No recordaba cómo había logrado escabullirse de su hermano, solamente el largo tramo de escaleras de mármol ante ella. Las vetas negras parecían pequeñas serpientes guiándola hacia el rellano del siguiente piso. Rhiannon las siguió entusiasmada, saltando de un escalón a otro.

Por aquel entonces le encantaba el palacio de la Sombra y la Niebla. Para ella era como un inmenso laberinto, igual que los jardines que se extendían detrás de este. Un laberinto lleno de monstruos acechando en cada rincón, pero a Rhiannon no le daban miedo. Nunca le harían daño. Sus padres y su hermano no lo permitirían. Y ella tampoco.

La Rhiannon de la actualidad siempre esbozaba una sonrisa melancólica cada vez que se acordaba de aquella niña ingenua.

Un largo pasillo se extendió ante ella. Los tapices colgaban de las paredes, bordados en colores oscuro y cubiertos por una pátina de vejez elegante. La pequeña era consciente de que las escenas que representaban eran cruentas, pero tampoco le daban miedo. Ella quería verse a sí misma representada algún día en uno de aquellos tapices. Le gustaría ser la primera mujer entre todos aquellos hombres que se habían ganado el honor de permanecer inmortalizados para siempre en aquellas imágenes.

Comenzó a avanzar despacio, su mirada saltando de un lado a otro del corredor, entre los tapices y las puertas. Nunca había entrado en ninguna de las estancias que había al otro lado. Lo único que sabía de ellas era que allí se llevaban a cabo reuniones importantes en las que una niña de su edad no debería estar. Eso las hacía todavía más interesantes.

Se detuvo delante de una puerta que en apariencia no tenía nada de especial con respecto a las demás. Salvo por el poder que emanaba de ella, intenso y atrayente, como el olor del desayuno por la mañana, lo único que conseguía que Rhiannon saliera de la cama a una hora decente.

Tuvo que ponerse de puntillas para poder llegar a la manilla de la puerta. Esta se abrió con un chasquido y ante ella apareció una estancia, amplia, sencilla y majestuosa, como todo en el palacio.
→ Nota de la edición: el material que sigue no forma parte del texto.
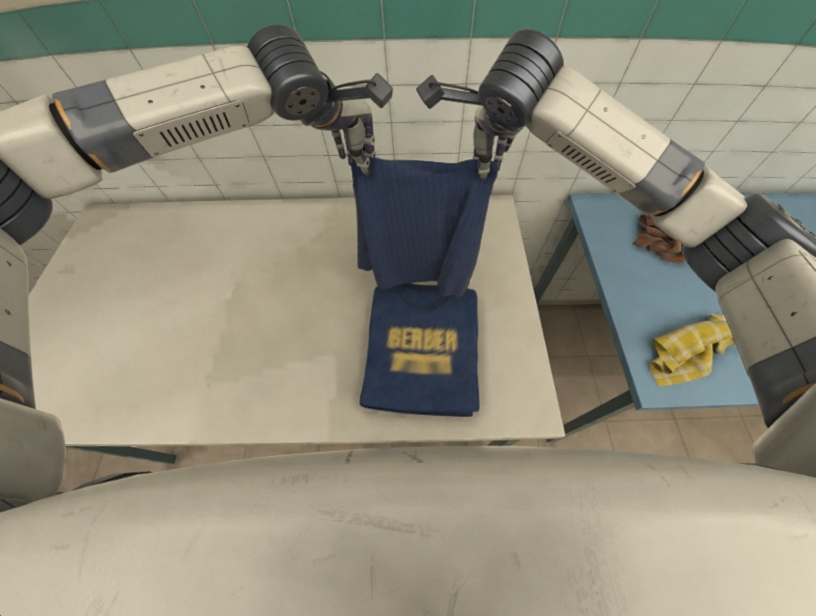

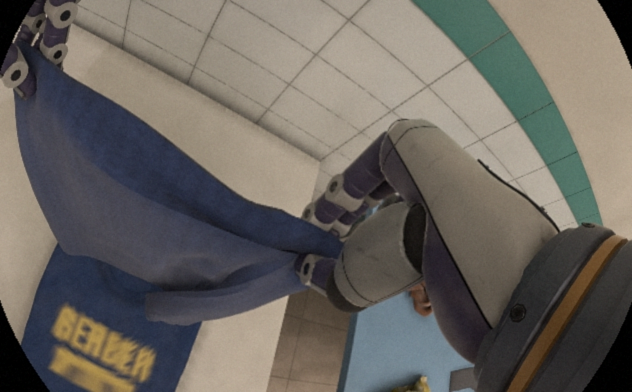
Sus ojos repararon en el tapiz que había justo en la pared enfrentada a la puerta, encima de una chimenea apagada. En él se veía un hombre fae de cabello claro de rodillas, con una espada reposando en sus manos abiertas y con la cabeza baja en señal de sumisión. Una luz blanquecina iluminaba su figura, pero las facciones de su rostro no eran reconocibles. Estaba rodeado por sombras alargadas, similares a serpientes, y una niebla espesa que se curvaba a su alrededor como si estuviera viva. Debajo de las rodillas del hombre, podían verse flores de color azul oscuro, destacando entre los tonos oscuros del resto de la escena.

El primer Maira. El primer elegido por los dioses en su familia.

Rhiannon se quedó mirando aquella estampa largo rato, sus ojos negros atentos a cada detalle de la escena. A pesar de tener solo cuatro años, Rhiannon sabía lo que estaba ocurriendo y su trascendía. Había aprendido la importancia de quién era antes incluso que a escribir su nombre.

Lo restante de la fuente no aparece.